Zwei besondere Patientinnen
Ein Bericht von Dr. Monika Euler über ihren Einsatz in Buda/Philippinen
Im Januar bin ich zum 6. Mal aus Buda auf der philippinischen Insel Mindanao zurückgekommen. Und wie immer, bin ich ein „bisschen geschafft“ und zufrieden in Frankfurt gelandet. Heute, nach 6 Wochen Alltag in der stationären Gyn/Geburtshilfe in Deutschland, gehen mir immer noch zwei Patientinnen häufiger durch den Kopf. Zum einen war das die 16-jährige Erstgravida, die wir in Buda im Kreissaal mit regelmäßiger Wehentätigkeit aufnahmen. Begleitet wurde die junge Mutter, ein eher verängstigter Teenager, von dem Vater des Kindes, der kaum älter war. Ungewöhnlich, dass keine Mutter, Tante oder Schwiegermutter als Unterstützung im Kreissaal war. Das Mädchen, die werdende Mutter bekam ein kleines Mädchen und nahm ihr Kind direkt nach Geburt überglücklich in die Arme. Das ist durchaus nicht immer so. Beim ersten genauen Hinschauen stellten wir fest, dass das Neugeborene eine große und somit auch das Gesicht doch entstellende Lippen-Kiefer-Gaumenspalte hatte. Ich dachte nur: wie soll das gut gehen? Denn diese Diagnose ist für die Patientinnen gleichbedeutend mit: Stillen ja, aber über den Umweg des Abpumpens und des Fütterns mit der Flasche, präpariert mit einem speziellen Sauger. Gottseidank hatten wir einen Vorrat dieser Sauger, da der Kinderarzt auf Nachfrage vor meiner Anreise diese Sauger erbeten hatte. Zügig nach der Geburt habe ich eine erfahrene und engagierte Hebamme, die auf Station im Dienst war, gebeten, sich besonders um diese Patientin zu kümmern. Das heißt in erster Linie immer wieder die Milchpumpe an die Brust zu legen, damit die Milchbildung in Gang kommt und der Mutter das Füttern mit der Flasche beizubringen, ohne dass das Kind sich verschluckt, heißt, die Milch in der Lunge landet.
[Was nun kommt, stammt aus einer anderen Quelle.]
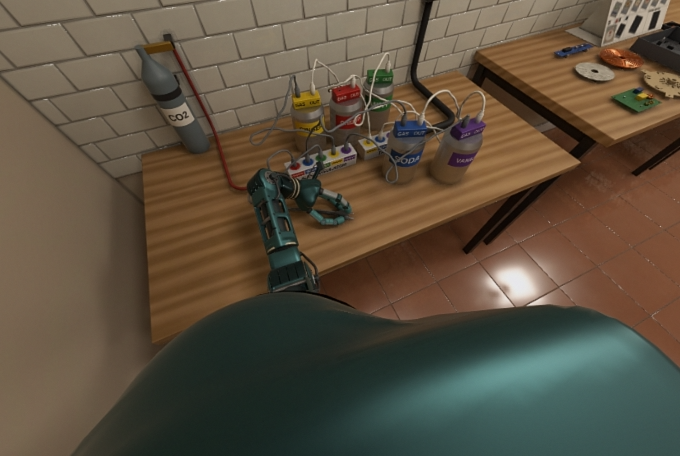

Ehrlich gesagt habe ich nicht wirklich geglaubt, dass das klappen wird. Aber ab dem zweiten Lebenstag des Kindes verzeichneten die Schwestern auf Station eine stete Gewichtszunahme und das nur durch Muttermilch der eigenen 16-jährigen Mutter. Das ist selbst für deutsche Verhältnisse nicht die Regel – auch ohne Lippen-Kiefer-Gaumenspalte. Ich war absolut begeistert, fast aus dem Häuschen vor Freude und überzeugt, dass diese kleine Familie es schaffen wird, das Kind bis zur Operation (dafür ist ein bestimmtes Gewicht und Alter Voraussetzung) durch zu bekommen. Jeden Tag aufs Neue habe ich mich über die Fortschritte gefreut, auch darüber dass die Patientin und ihre inzwischen eingetroffene wenig ältere Schwester sich darüber Gedanken machten, wie sie eine Milchpumpe finanzieren könnten.
Die andere Patientin – nach meiner Rückkehr erreichte mich eine Mail der Kollegin, die mich abgelöst hat, mit einem Foto von ihr. Ich hatte eh vorgehabt, die rote Jacke in Buda zu lassen und mich dann entgegen meiner üblichen Gewohnheit (nicht an einzelne Patientinnen irgendetwas zu geben) entschlossen, diese Jacke einer 15-jährigen Patientin zu geben, mit dem Auftrag, dafür gesund werden zu wollen. Eine Woche haben wir dieses Mädchen betreut, das in den Monaten zuvor schreckliche Dinge erlebt hatte, bevor klar wurde, dass sie die verordneten Medikamente nicht einnahm – aus Angst.